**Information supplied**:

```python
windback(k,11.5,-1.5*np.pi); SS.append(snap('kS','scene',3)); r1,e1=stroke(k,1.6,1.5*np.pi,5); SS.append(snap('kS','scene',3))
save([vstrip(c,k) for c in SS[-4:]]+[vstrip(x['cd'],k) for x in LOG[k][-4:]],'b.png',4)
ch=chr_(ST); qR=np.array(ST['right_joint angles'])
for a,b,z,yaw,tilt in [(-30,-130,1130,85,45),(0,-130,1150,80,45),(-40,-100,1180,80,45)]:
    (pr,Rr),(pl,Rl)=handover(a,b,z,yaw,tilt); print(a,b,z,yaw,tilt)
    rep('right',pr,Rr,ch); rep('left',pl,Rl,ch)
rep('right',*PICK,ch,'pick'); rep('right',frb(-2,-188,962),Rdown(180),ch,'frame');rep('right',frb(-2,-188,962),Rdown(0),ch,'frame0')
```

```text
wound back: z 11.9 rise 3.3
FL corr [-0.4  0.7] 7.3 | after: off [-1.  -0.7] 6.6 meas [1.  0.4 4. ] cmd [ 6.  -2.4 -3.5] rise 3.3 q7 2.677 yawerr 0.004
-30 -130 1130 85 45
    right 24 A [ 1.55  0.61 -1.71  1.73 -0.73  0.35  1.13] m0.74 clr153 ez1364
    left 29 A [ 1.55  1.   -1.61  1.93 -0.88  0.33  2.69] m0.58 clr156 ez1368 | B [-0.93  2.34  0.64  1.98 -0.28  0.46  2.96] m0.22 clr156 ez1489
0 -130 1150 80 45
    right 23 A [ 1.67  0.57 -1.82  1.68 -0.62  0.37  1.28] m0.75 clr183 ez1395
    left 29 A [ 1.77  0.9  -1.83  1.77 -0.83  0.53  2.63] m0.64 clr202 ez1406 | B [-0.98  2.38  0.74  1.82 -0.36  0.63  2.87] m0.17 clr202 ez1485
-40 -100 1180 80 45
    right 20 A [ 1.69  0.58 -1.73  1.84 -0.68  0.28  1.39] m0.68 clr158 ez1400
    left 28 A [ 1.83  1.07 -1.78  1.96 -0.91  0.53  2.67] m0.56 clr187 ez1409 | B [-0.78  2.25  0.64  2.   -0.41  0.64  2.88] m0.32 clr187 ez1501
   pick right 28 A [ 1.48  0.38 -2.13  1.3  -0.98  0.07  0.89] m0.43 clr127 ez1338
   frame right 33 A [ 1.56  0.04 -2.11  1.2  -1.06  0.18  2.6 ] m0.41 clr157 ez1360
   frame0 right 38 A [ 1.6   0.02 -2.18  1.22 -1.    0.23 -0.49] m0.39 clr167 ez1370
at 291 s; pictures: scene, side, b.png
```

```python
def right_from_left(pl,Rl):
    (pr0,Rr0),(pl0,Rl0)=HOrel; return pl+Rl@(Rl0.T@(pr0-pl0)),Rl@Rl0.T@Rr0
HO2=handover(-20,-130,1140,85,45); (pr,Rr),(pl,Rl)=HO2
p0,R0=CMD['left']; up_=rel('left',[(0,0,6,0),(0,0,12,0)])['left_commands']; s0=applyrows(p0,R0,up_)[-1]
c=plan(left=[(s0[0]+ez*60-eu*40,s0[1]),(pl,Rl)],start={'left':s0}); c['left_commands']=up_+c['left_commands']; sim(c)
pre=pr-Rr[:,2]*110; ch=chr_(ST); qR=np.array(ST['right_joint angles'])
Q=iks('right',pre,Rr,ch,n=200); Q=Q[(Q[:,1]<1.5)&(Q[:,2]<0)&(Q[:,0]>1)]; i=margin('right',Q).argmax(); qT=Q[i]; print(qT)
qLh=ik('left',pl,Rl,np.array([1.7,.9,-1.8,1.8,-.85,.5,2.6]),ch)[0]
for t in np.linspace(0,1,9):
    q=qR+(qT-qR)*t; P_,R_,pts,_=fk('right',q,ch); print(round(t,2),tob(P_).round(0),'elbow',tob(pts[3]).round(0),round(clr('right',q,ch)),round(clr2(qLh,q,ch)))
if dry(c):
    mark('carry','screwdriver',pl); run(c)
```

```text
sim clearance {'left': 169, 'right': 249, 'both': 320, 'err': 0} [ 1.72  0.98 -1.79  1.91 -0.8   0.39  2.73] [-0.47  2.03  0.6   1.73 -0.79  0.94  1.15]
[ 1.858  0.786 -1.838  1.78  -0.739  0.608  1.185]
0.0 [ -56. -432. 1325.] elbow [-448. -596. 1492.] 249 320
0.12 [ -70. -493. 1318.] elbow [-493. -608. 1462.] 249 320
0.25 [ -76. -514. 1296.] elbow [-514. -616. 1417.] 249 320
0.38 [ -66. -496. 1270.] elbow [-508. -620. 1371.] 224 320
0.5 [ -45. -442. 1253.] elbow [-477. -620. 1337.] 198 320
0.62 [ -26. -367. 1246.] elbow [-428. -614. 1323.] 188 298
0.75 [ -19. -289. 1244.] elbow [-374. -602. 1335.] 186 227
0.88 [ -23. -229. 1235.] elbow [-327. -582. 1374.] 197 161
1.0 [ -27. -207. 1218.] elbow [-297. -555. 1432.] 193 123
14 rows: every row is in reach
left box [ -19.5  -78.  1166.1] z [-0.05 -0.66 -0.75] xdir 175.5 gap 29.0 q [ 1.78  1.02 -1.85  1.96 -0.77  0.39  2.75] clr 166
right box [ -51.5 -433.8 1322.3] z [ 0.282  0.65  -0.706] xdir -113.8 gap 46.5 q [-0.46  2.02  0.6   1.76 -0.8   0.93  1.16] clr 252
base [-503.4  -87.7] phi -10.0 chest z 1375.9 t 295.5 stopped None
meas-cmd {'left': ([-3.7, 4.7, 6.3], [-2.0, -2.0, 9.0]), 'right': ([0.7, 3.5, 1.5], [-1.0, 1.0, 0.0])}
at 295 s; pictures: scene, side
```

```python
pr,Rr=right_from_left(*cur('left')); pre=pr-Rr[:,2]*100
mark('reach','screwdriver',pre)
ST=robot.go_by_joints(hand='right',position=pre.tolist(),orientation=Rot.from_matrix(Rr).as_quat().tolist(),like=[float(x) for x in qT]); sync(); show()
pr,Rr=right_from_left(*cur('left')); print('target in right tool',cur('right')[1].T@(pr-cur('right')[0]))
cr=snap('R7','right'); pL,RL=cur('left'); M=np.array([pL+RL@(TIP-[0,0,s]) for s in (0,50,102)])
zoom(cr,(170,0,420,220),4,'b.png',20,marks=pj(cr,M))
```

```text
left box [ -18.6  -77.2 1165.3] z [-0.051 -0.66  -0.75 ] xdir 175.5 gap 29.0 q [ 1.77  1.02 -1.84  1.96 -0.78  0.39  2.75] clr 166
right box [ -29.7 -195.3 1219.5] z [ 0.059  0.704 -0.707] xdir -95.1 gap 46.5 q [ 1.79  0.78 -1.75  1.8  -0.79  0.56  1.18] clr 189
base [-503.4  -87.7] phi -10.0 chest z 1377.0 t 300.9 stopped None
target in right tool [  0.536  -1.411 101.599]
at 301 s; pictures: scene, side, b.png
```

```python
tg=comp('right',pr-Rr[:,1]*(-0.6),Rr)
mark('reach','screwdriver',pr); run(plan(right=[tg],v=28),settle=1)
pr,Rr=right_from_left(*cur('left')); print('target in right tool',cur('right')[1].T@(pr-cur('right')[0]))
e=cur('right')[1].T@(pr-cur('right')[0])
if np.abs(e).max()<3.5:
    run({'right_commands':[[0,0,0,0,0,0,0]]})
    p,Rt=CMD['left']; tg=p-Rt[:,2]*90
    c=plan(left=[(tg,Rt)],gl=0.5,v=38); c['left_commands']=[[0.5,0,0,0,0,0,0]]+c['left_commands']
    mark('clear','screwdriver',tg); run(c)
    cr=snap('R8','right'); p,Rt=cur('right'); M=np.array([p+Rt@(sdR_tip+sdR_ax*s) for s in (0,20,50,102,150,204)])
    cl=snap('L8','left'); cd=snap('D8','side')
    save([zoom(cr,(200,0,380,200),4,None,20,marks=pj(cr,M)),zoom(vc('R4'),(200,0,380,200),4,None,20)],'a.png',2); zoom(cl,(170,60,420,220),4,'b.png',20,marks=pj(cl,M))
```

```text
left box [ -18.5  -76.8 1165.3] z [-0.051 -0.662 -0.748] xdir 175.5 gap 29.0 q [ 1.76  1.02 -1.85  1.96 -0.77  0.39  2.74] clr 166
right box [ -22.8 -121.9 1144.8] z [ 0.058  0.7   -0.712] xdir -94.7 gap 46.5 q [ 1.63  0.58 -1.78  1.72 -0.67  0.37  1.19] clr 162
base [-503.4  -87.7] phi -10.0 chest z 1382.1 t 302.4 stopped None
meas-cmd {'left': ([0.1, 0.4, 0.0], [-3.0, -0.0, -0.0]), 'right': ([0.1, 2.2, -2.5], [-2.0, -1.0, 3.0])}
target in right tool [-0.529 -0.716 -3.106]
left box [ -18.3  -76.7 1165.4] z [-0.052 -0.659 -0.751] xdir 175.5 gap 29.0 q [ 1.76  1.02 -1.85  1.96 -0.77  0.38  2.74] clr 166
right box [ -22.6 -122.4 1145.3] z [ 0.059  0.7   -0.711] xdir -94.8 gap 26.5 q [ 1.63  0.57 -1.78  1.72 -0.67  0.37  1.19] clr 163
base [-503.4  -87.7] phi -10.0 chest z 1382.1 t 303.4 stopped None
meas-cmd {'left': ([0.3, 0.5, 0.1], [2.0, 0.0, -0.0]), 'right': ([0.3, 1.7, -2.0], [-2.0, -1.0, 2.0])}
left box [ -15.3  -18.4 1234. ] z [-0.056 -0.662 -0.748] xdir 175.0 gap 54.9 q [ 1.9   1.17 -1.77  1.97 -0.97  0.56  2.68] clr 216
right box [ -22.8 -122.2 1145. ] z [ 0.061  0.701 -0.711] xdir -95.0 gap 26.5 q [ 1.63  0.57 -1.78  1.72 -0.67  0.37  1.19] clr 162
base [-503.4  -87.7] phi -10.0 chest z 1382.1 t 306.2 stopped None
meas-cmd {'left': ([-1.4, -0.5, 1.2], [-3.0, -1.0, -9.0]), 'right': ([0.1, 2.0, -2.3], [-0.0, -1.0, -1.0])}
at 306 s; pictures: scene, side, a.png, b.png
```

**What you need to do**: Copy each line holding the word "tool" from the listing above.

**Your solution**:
pr,Rr=right_from_left(*cur('left')); print('target in right tool',cur('right')[1].T@(pr-cur('right')[0]))
target in right tool [  0.536  -1.411 101.599]
pr,Rr=right_from_left(*cur('left')); print('target in right tool',cur('right')[1].T@(pr-cur('right')[0]))
target in right tool [-0.529 -0.716 -3.106]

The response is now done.